The importance of the new Apple Thunderbolt Display
This is an amazing device. Yes, device, because calling it just a monitor is a bit of an understatement. In my view, the only flaw is that it’s basically a huge expanse of reflective glass. Were it matte, I’d be in line to buy one instead of an iPad. Also, it’s the perfect companion for the new MacBook Air. Connection-wise, it’s impressive, it has all the ports the MacBook Air has not, and then some: Three powered USB 2.0 ports, FireWire 800, Thunderbolt, and even a Gigabit Ethernet port. Plus, as its predecessors, it can recharge the MacBook Air/Pro with its MagSafe cable, so you won’t need to use your MacBook AC Adapter. The combination of the display and a MacBook Air makes for a very capable workstation. Don’t forget the Thunderbolt factor: it’s not just for the video signal, you can daisy-chain different devices like external hard drives or even another Thunderbolt Display (the MacBook Pro can handle two), and all with the benefit of the fast speeds the Thunderbolt technology can deliver.

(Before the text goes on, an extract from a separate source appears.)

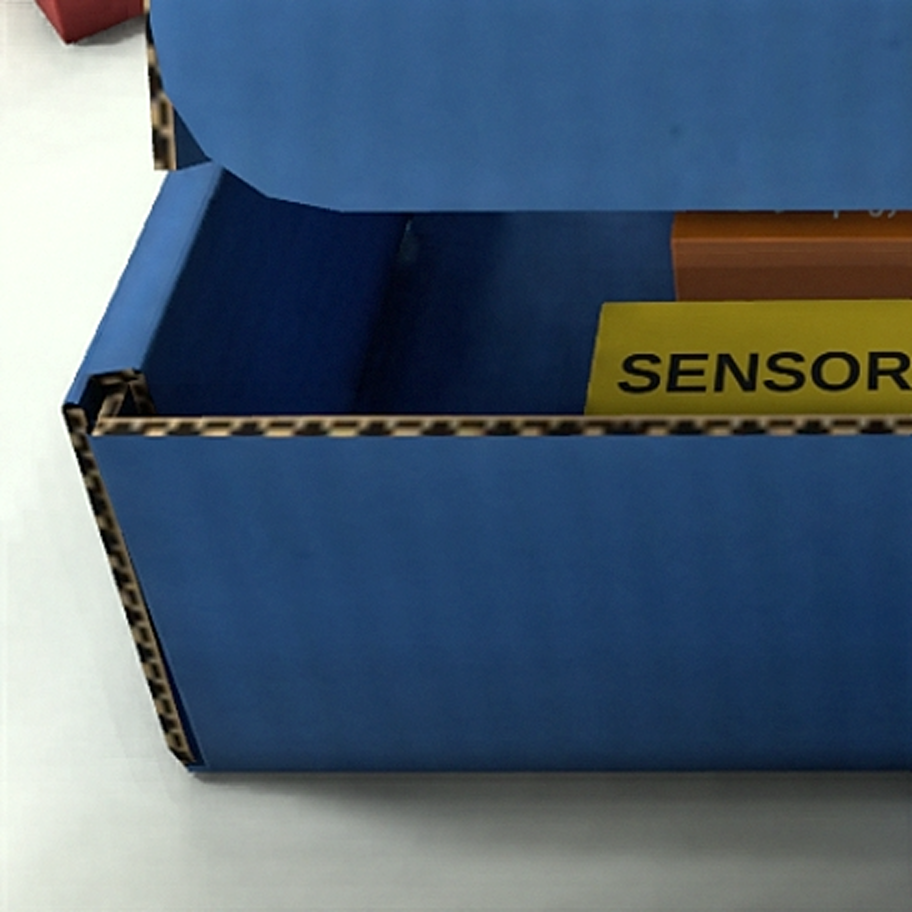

There should be more of these
With this kind of flexibility, I believe that Apple should add at least another, smaller Thunderbolt Display to the family. Earlier I was musing on Twitter that not everybody has the space or the need for a 27″ display. Adding a smaller model — a 21.5″ display, for example — I think would be a great move and I would gladly buy one. For my work I have to read and write for hours and hours, and a 27″ display on my desk would be too impractical to work with comfortably, but a display in the 20″-23″ range would be perfect. I hope Apple will offer more choices for this kind of monitor.

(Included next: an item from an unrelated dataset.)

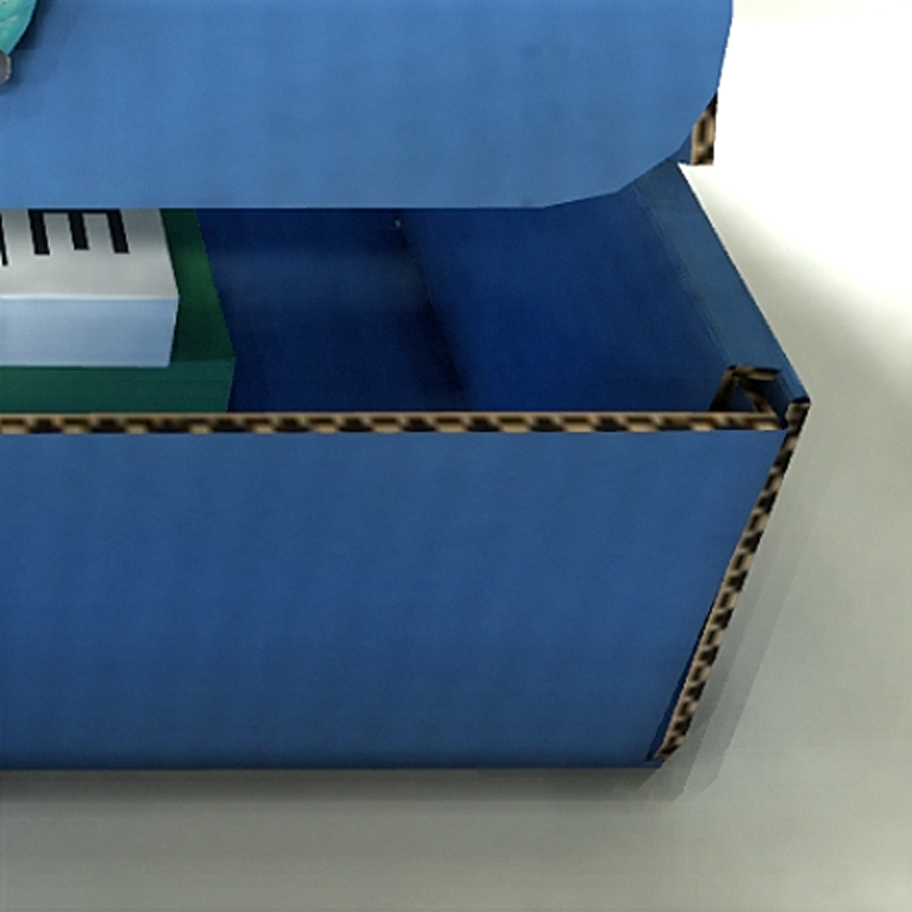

So why do I think that this hardware update matters? Well, it’s one of those updates which clearly demonstrate the direction Apple is taking. The line of portable Macs is reshaped and simplified. The MacBook Air, the very machine many derided in the past for being slow and underpowered, is now given a more prominent role (and much more power and flexibility). The lack of optical drive in the new Mac minis is an unmistakable signal of the next thing Apple will remove from most (if not all) of its Macs. The new Thunderbolt Display redefines the importance of the external monitor — no more a simple extension, or just a peripheral, but a powerful docking station which makes the MacBook Air a complete desktop machine, with a sort of interoperability and versatility that more than vaguely reminds me of the good old PowerBook Duo line. Mac users are indeed living in interesting times.